Sunday, January 3, 2021

Plant Story--the Strawberry Tree, Arbutus unedo

I was a tourist in Portugal and only caught the end of the guide's tale, "...strawberry tree." 

Strawberry tree?! Strawberries don't grow on trees! 

And, that's true, strawberries don't grow on trees, but there is very definitely a tree whose English name is strawberry tree.

strawberry-tree fruit, Arbutus unedo
strawberry-tree fruit, Arbutus unendo

It is Arbutus unedo, generally called the strawberry tree in English. It is in the heath family, Ericaceae, related to rhododendrons, blueberries, and cranberries, not at all closely related to strawberries, which are Fragaria species in the rose family, Rosaceae.

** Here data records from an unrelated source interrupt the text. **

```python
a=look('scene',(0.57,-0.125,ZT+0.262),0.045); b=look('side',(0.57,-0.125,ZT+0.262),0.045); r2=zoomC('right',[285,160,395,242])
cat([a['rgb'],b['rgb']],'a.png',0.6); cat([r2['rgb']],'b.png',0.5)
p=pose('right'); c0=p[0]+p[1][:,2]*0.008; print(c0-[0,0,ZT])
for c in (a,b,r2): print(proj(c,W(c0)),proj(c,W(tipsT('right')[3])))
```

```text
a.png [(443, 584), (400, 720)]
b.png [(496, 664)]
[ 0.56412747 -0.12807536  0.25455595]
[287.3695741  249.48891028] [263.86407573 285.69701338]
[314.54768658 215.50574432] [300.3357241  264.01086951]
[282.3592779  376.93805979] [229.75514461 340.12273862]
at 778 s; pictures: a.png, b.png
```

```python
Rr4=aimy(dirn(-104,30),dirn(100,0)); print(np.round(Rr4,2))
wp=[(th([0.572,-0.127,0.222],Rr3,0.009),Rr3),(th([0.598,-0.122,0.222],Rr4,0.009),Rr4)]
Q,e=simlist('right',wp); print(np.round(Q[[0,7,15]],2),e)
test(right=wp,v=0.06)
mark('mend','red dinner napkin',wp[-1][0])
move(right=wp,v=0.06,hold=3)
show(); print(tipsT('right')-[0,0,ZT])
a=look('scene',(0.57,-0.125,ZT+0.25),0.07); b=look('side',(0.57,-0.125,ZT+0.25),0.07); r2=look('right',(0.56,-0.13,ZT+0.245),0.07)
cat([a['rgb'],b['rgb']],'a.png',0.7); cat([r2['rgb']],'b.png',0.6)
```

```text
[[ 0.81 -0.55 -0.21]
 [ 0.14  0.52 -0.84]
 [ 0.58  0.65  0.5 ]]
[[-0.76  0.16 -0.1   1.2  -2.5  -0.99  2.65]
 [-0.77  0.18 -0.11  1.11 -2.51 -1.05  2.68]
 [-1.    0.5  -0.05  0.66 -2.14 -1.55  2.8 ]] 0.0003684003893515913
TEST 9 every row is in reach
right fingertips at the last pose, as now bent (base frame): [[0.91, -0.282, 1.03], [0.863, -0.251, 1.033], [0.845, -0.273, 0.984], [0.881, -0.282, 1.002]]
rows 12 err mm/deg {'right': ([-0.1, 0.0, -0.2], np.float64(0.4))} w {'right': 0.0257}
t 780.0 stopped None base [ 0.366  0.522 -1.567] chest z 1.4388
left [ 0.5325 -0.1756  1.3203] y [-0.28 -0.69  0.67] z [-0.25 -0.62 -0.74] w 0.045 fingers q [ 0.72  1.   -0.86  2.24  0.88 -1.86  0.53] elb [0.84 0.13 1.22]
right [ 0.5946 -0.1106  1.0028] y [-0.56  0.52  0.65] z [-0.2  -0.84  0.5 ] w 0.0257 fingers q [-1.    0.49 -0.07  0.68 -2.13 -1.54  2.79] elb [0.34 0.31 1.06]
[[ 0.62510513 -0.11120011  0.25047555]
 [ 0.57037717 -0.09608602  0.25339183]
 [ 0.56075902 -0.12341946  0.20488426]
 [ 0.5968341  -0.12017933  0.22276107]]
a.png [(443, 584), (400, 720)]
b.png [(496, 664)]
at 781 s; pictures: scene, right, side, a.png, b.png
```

The eastern U.S.'s arbutus, trailing arbutus, is in the genus Epigaea not Arbutus, but the western U.S. has several species of Arbutus, which go by the common name madrone, an English version of their Spanish name. The Pacific madrone, Arbutus menziesii, is native from California to British Columbia and easily recognized by the distinctive orange-red bark, which it shares with the strawberry tree.  Worldwide, Arbutus is a genus of about 12 shrubs or small trees which are native around the Mediterranean to the Canary Islands and western Ireland, and in the western United States, southwestern Canada, and western Mexico, a curious distribution featuring mild dry climates. 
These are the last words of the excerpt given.